Jesus Manifesto by Leonard Sweet & Frank Viola

imageSweet and Viola say this somewhere near the midpoint of their new book, Jesus Manifesto: “Get a fresh glimpse of your incomparable Lord, and you will be emboldened to stop spending your life on yourself. Connect with Him who is life, and you will be empowered to deny yourself, live beyond yourself, and live outside yourself.” Herein is the key idea behind the author’s call; the Church and her members have abandoned their life in Christ in favor of creeds, theological constructs, and self-help. Rather than sermons, service, and self rooted in ‘having my best life now’ or ‘the me I want to be’, Manifesto insists on every page that we return to a Christianity rooted in Christ, from Alpha to Omega.

The call for Christians to return to our first love is all encompassing as befits the all-in-all that Sweet and Viola remind us that Christ inhabits. It is this need to remind us of our first love that drives the book. The authors reach far and wide to examine the myriad ways in which Christians have substituted self-esteem, moral improvement, theology, social justice and a whole host of other things for Christ.

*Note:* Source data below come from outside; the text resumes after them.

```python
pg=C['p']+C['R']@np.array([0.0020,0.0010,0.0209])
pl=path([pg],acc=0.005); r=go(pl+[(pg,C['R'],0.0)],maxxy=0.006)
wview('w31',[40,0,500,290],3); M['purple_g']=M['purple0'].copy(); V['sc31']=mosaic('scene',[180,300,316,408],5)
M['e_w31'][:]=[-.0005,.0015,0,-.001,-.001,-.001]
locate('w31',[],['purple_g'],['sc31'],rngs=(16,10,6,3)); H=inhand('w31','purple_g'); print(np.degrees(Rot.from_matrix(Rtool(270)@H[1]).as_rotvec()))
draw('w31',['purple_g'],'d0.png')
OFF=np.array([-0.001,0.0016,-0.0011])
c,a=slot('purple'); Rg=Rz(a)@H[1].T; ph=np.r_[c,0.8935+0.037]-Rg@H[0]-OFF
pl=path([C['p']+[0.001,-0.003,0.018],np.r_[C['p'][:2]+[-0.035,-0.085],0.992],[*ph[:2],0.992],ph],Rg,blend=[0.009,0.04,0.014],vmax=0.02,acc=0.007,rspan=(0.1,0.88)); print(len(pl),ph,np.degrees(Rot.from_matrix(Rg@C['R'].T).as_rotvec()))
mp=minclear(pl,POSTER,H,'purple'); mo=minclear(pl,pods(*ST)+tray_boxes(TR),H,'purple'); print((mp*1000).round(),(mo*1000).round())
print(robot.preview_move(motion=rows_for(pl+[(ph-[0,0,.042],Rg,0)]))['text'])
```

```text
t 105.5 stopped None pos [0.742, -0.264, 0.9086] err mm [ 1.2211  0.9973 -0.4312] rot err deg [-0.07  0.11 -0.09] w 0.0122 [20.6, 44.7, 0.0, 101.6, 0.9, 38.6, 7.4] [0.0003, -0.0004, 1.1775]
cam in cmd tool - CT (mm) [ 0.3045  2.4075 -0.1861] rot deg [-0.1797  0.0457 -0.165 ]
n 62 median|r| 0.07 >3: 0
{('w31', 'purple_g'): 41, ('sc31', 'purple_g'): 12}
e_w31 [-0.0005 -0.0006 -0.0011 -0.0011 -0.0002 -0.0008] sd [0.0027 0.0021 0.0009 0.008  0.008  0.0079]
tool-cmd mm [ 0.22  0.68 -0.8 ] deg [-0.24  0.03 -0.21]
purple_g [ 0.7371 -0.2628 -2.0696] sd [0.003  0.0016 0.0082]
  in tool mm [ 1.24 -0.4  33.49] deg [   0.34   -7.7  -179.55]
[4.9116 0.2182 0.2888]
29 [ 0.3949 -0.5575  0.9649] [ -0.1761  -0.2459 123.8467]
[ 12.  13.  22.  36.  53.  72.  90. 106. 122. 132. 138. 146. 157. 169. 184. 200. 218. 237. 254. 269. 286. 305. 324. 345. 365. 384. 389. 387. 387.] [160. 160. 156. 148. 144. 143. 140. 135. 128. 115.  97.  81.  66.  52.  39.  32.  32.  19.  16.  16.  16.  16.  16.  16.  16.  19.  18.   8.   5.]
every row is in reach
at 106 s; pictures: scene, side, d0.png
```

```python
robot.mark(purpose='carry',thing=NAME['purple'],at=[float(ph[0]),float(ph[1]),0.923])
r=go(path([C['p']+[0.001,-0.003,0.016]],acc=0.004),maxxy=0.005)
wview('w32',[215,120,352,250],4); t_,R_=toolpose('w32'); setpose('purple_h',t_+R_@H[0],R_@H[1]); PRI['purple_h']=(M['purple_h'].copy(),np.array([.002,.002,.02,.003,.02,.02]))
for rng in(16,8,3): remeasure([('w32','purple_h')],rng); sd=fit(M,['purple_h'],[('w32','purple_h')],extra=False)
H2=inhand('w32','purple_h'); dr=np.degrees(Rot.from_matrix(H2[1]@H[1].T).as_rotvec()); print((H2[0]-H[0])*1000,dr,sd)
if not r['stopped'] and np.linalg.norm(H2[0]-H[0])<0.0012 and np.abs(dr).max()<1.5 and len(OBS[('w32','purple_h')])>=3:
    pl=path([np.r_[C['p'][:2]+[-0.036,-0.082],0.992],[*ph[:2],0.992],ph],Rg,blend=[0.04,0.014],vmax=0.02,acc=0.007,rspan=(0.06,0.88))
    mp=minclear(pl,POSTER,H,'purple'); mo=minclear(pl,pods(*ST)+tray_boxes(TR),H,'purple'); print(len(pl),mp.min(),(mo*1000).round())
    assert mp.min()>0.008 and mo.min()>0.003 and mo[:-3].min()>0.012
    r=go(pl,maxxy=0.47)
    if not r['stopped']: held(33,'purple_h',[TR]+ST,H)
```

Jesus has been reduced to the titular center of the church. Our movement away from Him in an imagined exchange between Jesus and Peter. Does Christ ask Peter, upon his restoration, to build a leadership program, improve the self-esteem of His followers, or help them to try harder to be Christ-like? No. Jesus asks His friend Peter, “Do you love me?”

Along the entire span of Alpha to Omega there is but one question to answer about Jesus, “Do you love me?”

 

Thomas Nelson graciously provided this book for review.